Kat Higgins

Kat Higgins

PhD Researcher

Department of Media and Communications

Connect with me

Languages
English
Key Expertise
Crime and Policing, Journalism, Mediation, Vulnerability

About me

Research topic

Realness, wrongness, justice: exploring criminalization as a mediated politics of vulnerability

Kat researches and writes at the intersection of media culture, critical discourse analysis, and the sociology of crime control and state violence, with an empirical focus on contemporary Australia. Informed by an abolitionist ethic, her doctoral research is concerned with the role played by news media in cultural processes of criminalization. More specifically, she investigates how journalistic representations of crime events delimit imaginative possibilities for different forms of security action, and in doing so help maintain the cultural conditions of possibility for policing, incarceration, and other coercive and punitive strategies of crime control.  
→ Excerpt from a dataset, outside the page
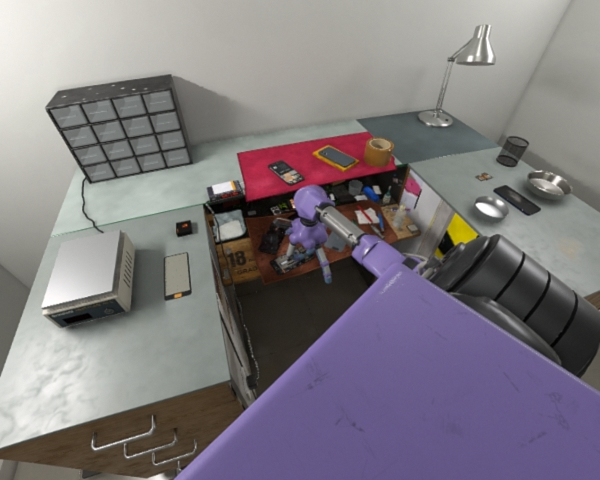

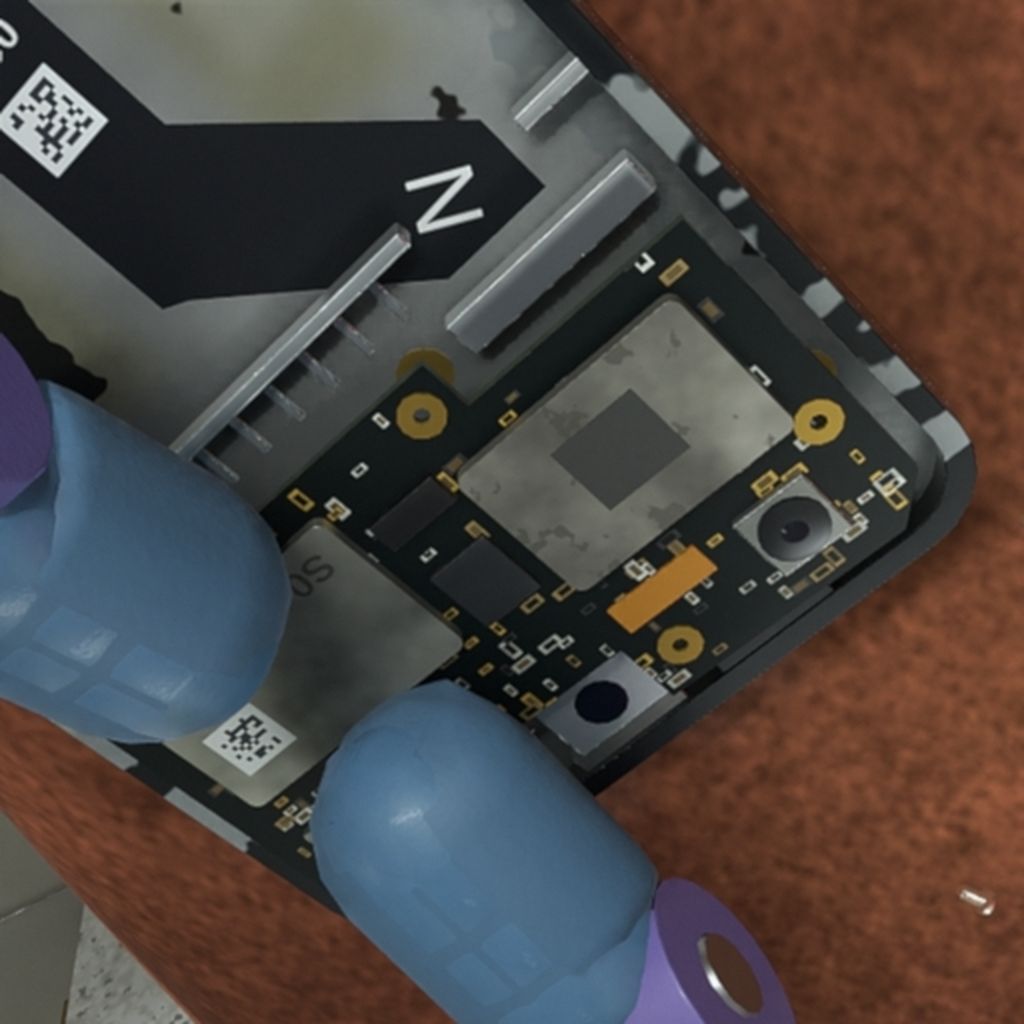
Empirically, her project investigates the mediated construction of so-called ‘African gang crime’ in and through the Australian press, deploying a multi-modal critical discourse analysis of both print and televisual media. This analysis approaches crime news texts as sites of vulnerability micro-politics, where different and sometimes competing accounts of social vulnerability struggle for public recognition and where the legitimacy of different forms of security intervention is negotiated. Kat’s thesis positions ‘imaginability’ as an important political frontier in efforts to transform the practices through which we pursue safety and justice, and crime journalism as critically important to how imaginaries of (in)security are made and remade. 

Her thesis hopes to unearth new insights into how media discourses help projects of domination and exclusion sustain access to morality through the language and logics of security, and to reimagine crime journalism for more just and emancipatory security futures. 
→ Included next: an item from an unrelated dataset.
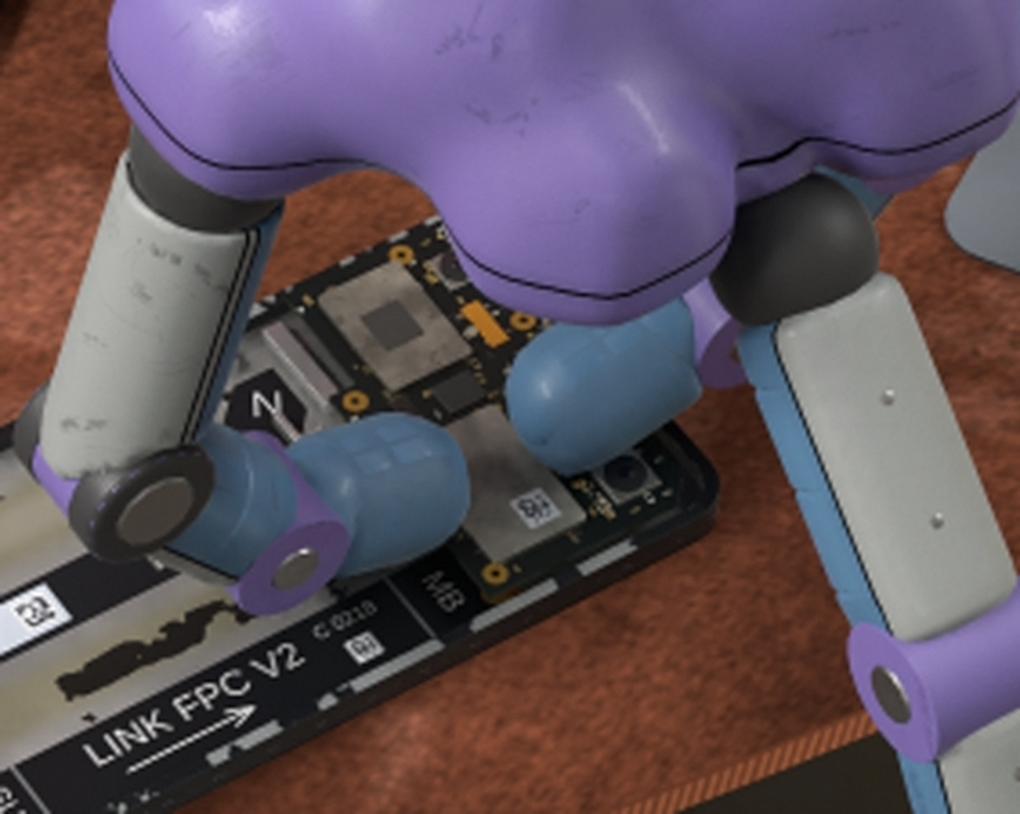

Supervisor: Professor Lilie Chouliaraki and Professor Robin Mansell

Biography

Kat's research interests include media culture, critical discourse analysis, the politics of crime control, the journalism of justice and (in)security, and contemporary mediated feminisms. She holds an MSc in Media and Communications from the LSE and a BA in International Studies from RMIT University in Melbourne, Australia. Kat graduated the LSE with both the Best Overall MSc Performance Prize and the 2015 Silverstone Dissertation Prize for writing in the field of media and ethics. She was also the recipient of the 2021 Top Student Paper Award from the ICA Visual Communication Studies Division. Her research and writing have appeared in a variety of publications, including peer-reviewed journals like Journalism and Feminist Media Studies and public-facing outlets like Progressive International. She is also an experienced and passionate teacher and a full Fellow of the UK Higher Education Academy (AdvanceHE). Kat's doctoral research is supported by an LSE PhD Studentship. 

Expertise Details

Crime and Policing; Journalism; Mediation; Critical Discourse Analysis; Critical Security Studies; Vulnerability; Visual Culture; Australian Politics; Contemporary Feminisms

Teaching

2020-2021

Media, Communication and Development (Department of Media and Communications, LSE)

Classroom assistant offering constructive feedback and analytical guidance to Master's students in the preparation of their case study projects. Course convened by Professor Shakuntala Banaji.

Political Communication in Democracies (Department of Media and Communications, LSE)

Classroom assistant offering constructive feedback and analytical guidance to Master's students preparing case study presentations. Course convened by Professor Bart Cammaerts and Dr Nick Anstead

2019-2020

Key Concepts in Advanced Social Theory (Department of Sociology, LSE)

Graduate teaching assistant (GTA) leading seminars for undergraduate students. Syllabus covered includes microsociology, actor network theory, technofeminism, public sphere theory, postcolonial/decolonial theory, cultural studies, cultural Marxism, and the sociology of space.

Course convened by Dr Monika Krause and Dr Sara Salem

2018-2019

Key Concepts in Advanced Social Theory (Department of Sociology, LSE)

Graduate teaching assistant (GTA) leading seminars for undergraduate students. Syllabus covered includes microsociology, actor network theory, technofeminism, public sphere theory, postcolonial/decolonial theory, cultural studies, cultural Marxism, and the sociology of space.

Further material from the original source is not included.